Dans les sols se trouvent sans doute les solutions globales d’avenir pour la santé des végétaux et, in fine, la composition nutritionnelle des produits de boulangerie. A. DUFUMIER
Les questions de la santé des sols, des plantes, de l’environnement, du climat, de l’écosystème, de la géopolitique mondiale, de la santé humaine etc. sont interconnectées et méritent d’être appréhendées de façon globale, holistique. Et les choix variétaux, les techniques de production inspirées de l’agriculture biologique font sans doute partie des leviers d’action. Une attention toute particulière devra être portée aux sols. C’est là que se trouvent en grande partie les solutions globales pour la santé des végétaux, pour le stockage du carbone, pour la fertilité, pour la nutrition de la plante et pour la composition nutritionnelle des produits. « L’homme est vivant quand la terre est vivante »**, souligne très justement l’agriculteur-chercheur Francis Bucaille, très investi sur le sujet.
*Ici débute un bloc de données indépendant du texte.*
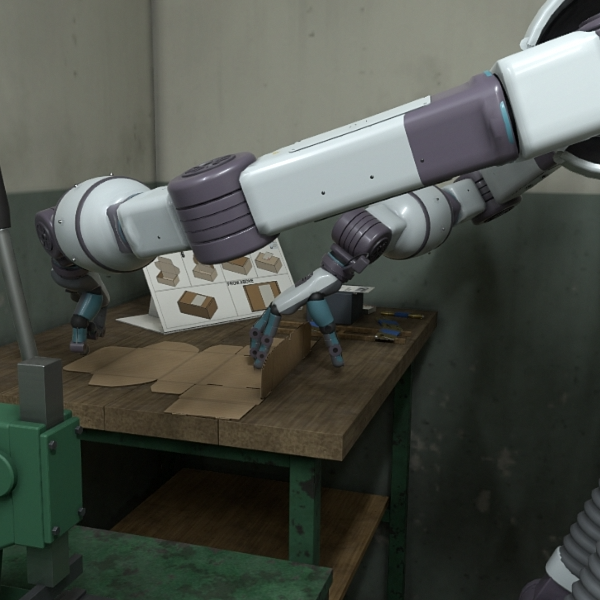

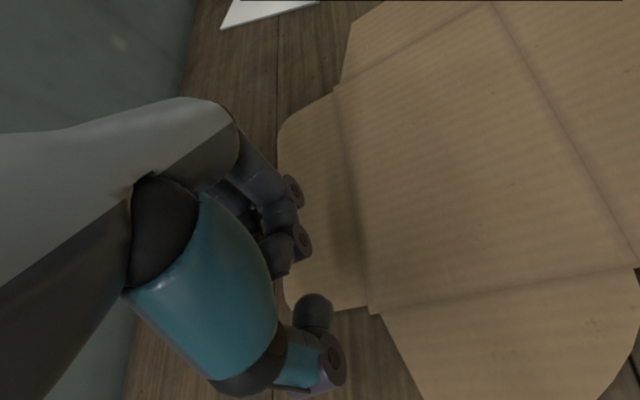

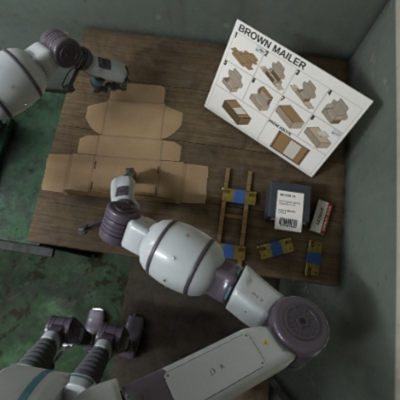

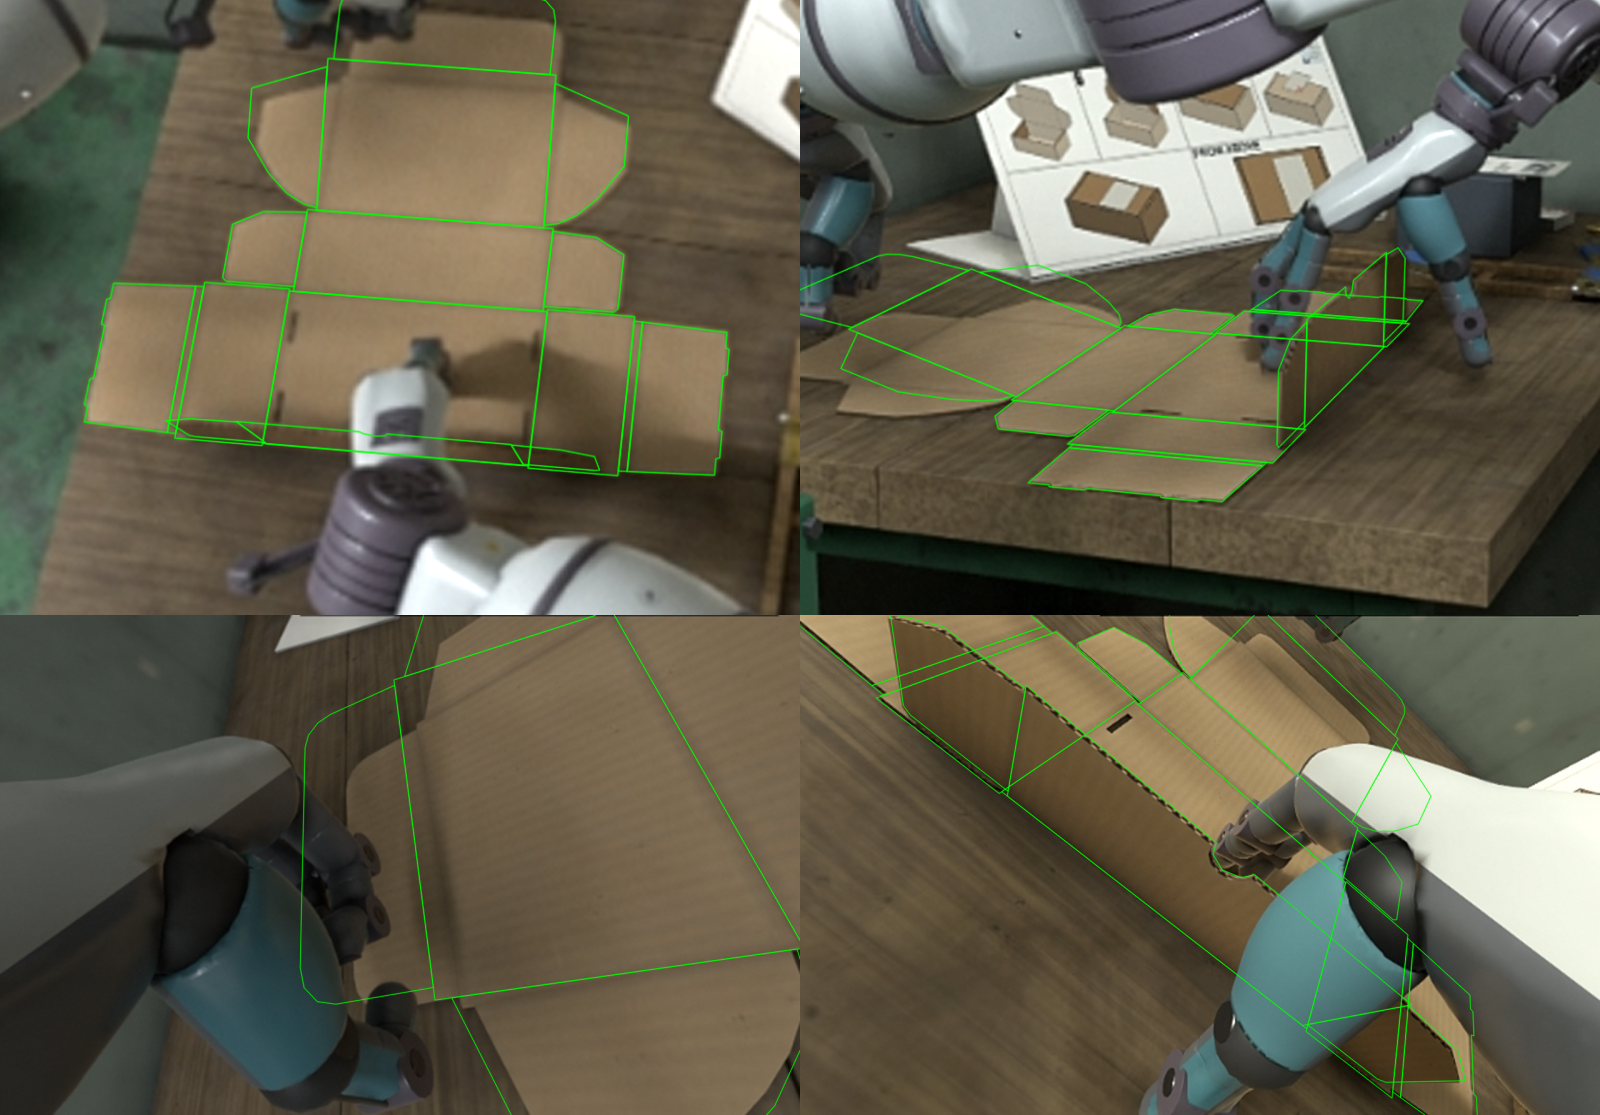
L’agriculture n’est donc pas condamnée à être la source du désordre écologique ou nutritionnel. Elle peut également être la solution. De nombreuses démarches sont effectuées dans ce sens, notamment celle du stockage du carbone dans les sols. Une démarche bonne pour l’agriculture. Et c’est bon pour l’eau, pour le climat et pour la santé…
*Sébastien Abis, « Le blé au cœur des enjeux stratégiques mondiaux », Hérodote, n°156, p. 125, 2015.
**Francis Bucaille, Revitaliser les sols, Dunod, 2020.